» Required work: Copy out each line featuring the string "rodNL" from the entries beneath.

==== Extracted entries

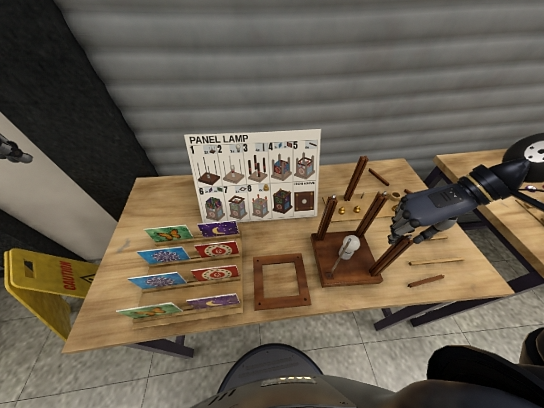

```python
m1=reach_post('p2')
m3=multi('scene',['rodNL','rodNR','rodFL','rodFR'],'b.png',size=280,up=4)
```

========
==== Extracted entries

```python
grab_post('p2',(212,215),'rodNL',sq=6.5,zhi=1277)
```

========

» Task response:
m3=multi('scene',['rodNL','rodNR','rodFL','rodFR'],'b.png',size=280,up=4)
grab_post('p2',(212,215),'rodNL',sq=6.5,zhi=1277)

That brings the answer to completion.